There are days when I'm thoroughly sick of this whole business, and this is one of them. Here's an email I got a few days ago from somebody who just graduated:
Prof. Campos,I sent this person a much nicer reply than he deserved, but I'm now inclined to use this correspondence as a cautionary missive for anyone who might profit from reading it.
In your recent blog post, you twice criticize state-court clerkships as one-way tickets to legal unemployment. I am writing to ask about your basis for those statements. Also, are you referring primarily to state district court clerkships or do you also disparage state intermediate and supreme court clerkships?I am a recent graduate set to start a state intermediate court clerkship in the fall. The competition was extremely stiff and those who will be working there are primarily from the top quartile of a T20 law school. I'm wondering (hoping) that there is a certain degree of hyperbole in the relentless "no matter what, you're all hopelessly screwed" meme. I understand the importance of puncturing the relentless sugar-coating of the law school deans and career services counselors, but I'm wondering if going overboard in the other direction has a perverse effect of insulting and demoralizing some people unnecessarily.
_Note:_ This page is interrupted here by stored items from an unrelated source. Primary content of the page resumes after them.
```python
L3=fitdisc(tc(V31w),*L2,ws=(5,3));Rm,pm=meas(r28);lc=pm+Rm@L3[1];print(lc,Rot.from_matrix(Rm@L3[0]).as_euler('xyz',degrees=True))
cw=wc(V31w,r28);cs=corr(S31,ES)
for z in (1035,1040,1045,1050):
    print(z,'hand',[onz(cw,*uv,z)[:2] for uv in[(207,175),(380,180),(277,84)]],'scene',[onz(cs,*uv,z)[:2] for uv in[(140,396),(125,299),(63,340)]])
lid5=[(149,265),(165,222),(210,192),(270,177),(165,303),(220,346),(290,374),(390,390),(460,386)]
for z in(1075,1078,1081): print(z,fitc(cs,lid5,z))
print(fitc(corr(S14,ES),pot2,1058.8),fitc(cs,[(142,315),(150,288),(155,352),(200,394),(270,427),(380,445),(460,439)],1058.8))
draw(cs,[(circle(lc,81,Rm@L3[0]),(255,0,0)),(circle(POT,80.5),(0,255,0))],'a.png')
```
Don't be this guy, OK? Don't be somebody who resents being exposed to disturbing information because it makes you feel less warm and fuzzy about all the gold stars you've been collecting as a junior achiever. Or if you're going to be that guy, don't read this blog. There are plenty of places on the internet you can go to feel good about yourself and argue about the constitutionality of the ACA. For now anyway.
Nearly 30 years ago, Paul Carrington, then the dean of Duke's law school, suggested in the pages of the Journal of Legal Education that there was no place in legal academia for certain kinds of teaching and scholarship. "When the university accepted a duty to train professionals," Carrington asserted, "it also accepted a duty to constrain teaching that knowingly dispirits students or disables them from doing the work for which they are trained."
Carrington's point was that certain critical perspectives on law which might be perfectly appropriate to pursue within the walls of a political science or sociology classroom should be excluded from law school classes, because they tended to have, one might say, a perverse effect of insulting and demoralizing some people unnecessarily.
Carrington was concerned that genuinely critical teaching and scholarship might interfere with the professionalization function of law schools. He needn't have worried: the social structure of legal academia ensures quite effectively that there won't ever be much work of this kind -- and in any case the vast majority of law students have no interest in exploring whether their (hypothetical) faith in The Rule of Law ought to be questioned. They just want to get a job.
What really risks demoralizing people are not critiques of the intellectual or political or metaphysical underpinnings of the legal system, but rather critiques of its economic structure that suggest people who go to law school aren't going to get what they came to acquire -- which again is not intellectual enlightenment or a renewed faith in Law's Empire, but something much more practical, i.e., professional employment that justifies the price of admission and egress.
It's easy to see how such critiques can undermine what legal academics think of as "professionalism," which I suppose some people will see as a valid reason for excluding them as much as possible from law school classrooms.